Notable film and media links--July 16, 2009
---Newest sign of the apocalypse--the Royal Family has just joined Twitter.
---Alicia Silverstone and Alanis Morissette's new weepy road movie mock trailer--My Mother's Red Hat.
---The Elegant Variation interviews Joseph O'Neill, the author of perhaps the best novel of 2008--Netherland.
---For The Guardian, director Steven Soderbergh discusses how he's happy he's not still shooting Che.
---Movieman0283 of The Dancing Image compiles all of the influential film books of his Reading the Movies meme.
---Scott Macauley of Filmmaker Magazine looks carefully at the prospects of making a living as a film journalist:
"It's hard to know what to say to people who are intent on making film journalism their means of employment right now simply because most forms of journalism, particularly niche-content ones, are difficult to make a living at right now! In a time marked by increasing disintermediation in the content industry, the perhaps neurobiological lure of non-print forms of delivery, and expanded content offerings (games, social media, etc.) competing for a reader's finite amount of free time, anyone hoping to make a living by writing about things must figure out new ways of working and getting paid for that work. Like I said, this isn't just the province of niche-content creators. (Here's a list of some two dozen articles dealing with journalism and monetization just from the last three weeks.) But it seems to be hitting many niche-content creators the hardest because their audiences were smaller to begin with and their institutions less able to survive a sustained economic downturn."
---Meanwhile, Pradnya Joshi of NYT explores the ambiguities of bloggers sponsoring products for money:
". . . in many ways, the hypercommercialism of the Web is changing too quickly for consumers and regulators to keep up. Product placements are landing on so-called status updates on Facebook, companies are sponsoring messages on Twitter and bloggers are defining their own parameters of what constitutes independent work versus advertising."
---T.S. of Screen Savour takes on Fritz Lang's classic Metropolis (1927).
---The One-Line Review presents "The 50 Greatest Films," and Culture Snob finds it a bit "ossified" and "ordinary" (although he also made suggestions for the list).
---The Pipeline shows how to get shot by Scott Schuman for the influential Sartorialist.
---Check out Mary Ellen Mark's photographs of movie stars behind the scenes for Vanity Fair.

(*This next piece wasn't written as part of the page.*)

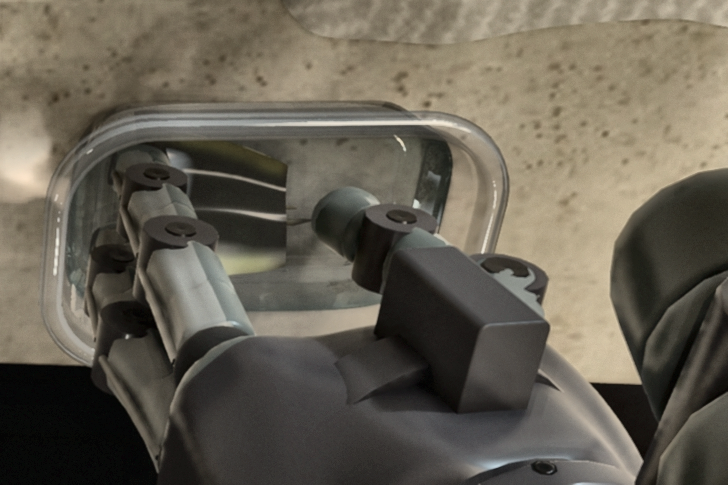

---Lastly, the Film Doctor' s instant trailer reactions: Under the Mountain looks terrible; An Education juxtaposes a life of scholarship with hedonism in Paris; we should all live like No Impact Man, but that doesn't stop the movie from appearing smug; and Drew Barrymore directs Ellen Page in Whip It.
One film that I was surprised you didn't mention was the Darwin film, CREATION (http://www.youtube.com/watch?v=BREvUKpZTeU). It is pretty interesting, but only because of the subject matter, really. There seems to be some sort of trailer formula that producers are using, and this is a good example of it. It reminded me of the AMELIA trailer, and AMELIA reminded me of the AUSTRALIA trailer, and, well, on it goes.
-- The O'Neill interview is great. I've had Netherland on my shelf on loan from a colleague for many months now (too many, actually) and really hope to get to it soon. I'm toggling back and forth right now on first-time readings of White Noise (dated dreck) and Infinite Jest, for the Infinite Summer project.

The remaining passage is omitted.